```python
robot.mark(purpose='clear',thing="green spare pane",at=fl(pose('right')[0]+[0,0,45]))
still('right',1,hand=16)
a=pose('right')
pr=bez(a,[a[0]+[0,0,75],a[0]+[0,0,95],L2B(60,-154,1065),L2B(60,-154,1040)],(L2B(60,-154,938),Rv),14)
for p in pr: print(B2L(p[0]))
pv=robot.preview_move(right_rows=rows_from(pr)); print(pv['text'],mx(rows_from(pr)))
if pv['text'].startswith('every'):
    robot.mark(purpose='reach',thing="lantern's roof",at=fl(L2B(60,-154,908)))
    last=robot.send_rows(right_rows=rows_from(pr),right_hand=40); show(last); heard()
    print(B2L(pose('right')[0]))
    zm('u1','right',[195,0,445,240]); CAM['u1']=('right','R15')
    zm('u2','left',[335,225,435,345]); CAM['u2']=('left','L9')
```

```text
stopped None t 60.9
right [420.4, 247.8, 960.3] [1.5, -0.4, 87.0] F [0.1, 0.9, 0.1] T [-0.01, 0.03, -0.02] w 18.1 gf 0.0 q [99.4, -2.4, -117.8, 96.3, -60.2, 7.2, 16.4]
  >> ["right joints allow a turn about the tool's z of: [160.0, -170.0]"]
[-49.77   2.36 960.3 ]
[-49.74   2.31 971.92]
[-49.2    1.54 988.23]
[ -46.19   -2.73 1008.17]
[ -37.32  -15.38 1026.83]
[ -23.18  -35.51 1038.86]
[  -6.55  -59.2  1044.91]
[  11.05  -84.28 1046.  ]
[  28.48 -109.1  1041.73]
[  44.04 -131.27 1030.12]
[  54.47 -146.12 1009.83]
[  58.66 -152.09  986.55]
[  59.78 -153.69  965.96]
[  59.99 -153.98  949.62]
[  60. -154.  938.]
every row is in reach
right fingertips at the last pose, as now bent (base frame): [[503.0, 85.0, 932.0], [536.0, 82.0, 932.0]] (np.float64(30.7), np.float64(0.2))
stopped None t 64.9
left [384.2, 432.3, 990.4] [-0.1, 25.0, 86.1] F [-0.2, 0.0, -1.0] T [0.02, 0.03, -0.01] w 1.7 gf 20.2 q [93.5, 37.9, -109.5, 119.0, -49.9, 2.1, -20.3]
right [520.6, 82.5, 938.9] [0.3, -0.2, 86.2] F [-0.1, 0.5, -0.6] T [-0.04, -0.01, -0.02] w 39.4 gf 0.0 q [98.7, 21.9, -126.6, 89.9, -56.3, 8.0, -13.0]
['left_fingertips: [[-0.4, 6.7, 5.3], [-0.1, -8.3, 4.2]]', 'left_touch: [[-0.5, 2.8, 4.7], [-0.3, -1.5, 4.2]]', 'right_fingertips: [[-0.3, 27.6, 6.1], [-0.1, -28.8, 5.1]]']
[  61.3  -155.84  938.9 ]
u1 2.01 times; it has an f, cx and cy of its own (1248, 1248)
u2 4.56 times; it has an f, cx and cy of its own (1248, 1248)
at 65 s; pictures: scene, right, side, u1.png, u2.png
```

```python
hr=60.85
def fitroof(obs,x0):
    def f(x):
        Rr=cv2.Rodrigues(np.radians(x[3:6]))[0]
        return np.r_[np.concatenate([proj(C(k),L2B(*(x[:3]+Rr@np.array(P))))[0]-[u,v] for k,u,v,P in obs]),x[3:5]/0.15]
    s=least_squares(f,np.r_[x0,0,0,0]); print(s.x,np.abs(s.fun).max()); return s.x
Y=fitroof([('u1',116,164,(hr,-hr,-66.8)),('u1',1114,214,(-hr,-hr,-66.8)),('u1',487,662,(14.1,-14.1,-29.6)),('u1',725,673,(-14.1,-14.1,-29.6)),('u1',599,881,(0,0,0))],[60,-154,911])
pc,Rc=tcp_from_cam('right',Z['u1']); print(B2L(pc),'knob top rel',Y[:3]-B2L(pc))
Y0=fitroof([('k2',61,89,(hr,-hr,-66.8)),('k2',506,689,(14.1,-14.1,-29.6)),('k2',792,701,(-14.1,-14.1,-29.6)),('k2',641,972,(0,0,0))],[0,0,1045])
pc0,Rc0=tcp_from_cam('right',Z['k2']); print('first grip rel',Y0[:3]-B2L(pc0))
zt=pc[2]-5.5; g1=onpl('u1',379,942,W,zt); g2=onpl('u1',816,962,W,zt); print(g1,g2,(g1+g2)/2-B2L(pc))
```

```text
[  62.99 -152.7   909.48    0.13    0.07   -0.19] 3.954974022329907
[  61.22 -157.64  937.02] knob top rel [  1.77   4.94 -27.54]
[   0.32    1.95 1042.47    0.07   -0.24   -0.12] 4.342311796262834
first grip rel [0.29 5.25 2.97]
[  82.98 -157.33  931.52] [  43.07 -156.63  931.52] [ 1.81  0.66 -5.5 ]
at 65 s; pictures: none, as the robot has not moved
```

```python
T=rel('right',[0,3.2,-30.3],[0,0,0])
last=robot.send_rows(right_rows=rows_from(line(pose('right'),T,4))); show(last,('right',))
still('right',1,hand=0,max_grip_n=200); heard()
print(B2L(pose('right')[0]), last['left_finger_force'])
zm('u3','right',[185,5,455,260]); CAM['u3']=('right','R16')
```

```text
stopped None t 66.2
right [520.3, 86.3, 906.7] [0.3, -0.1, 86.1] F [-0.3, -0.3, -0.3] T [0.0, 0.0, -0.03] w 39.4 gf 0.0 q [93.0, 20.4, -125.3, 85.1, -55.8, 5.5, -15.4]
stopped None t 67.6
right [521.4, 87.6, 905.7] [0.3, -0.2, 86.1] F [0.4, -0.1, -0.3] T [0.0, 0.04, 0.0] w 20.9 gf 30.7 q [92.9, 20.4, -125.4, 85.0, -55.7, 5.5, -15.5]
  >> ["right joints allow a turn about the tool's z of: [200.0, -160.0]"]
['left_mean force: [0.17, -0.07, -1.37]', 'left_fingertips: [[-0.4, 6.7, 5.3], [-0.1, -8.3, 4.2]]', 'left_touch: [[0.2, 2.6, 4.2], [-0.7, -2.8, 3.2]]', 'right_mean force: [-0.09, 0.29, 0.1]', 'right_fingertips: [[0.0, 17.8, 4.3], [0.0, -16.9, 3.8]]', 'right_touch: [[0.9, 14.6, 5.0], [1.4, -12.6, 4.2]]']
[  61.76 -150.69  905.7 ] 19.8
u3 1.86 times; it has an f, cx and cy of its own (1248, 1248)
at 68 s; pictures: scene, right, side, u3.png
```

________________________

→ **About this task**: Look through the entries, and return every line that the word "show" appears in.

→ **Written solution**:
    last=robot.send_rows(right_rows=rows_from(pr),right_hand=40); show(last); heard()
last=robot.send_rows(right_rows=rows_from(line(pose('right'),T,4))); show(last,('right',))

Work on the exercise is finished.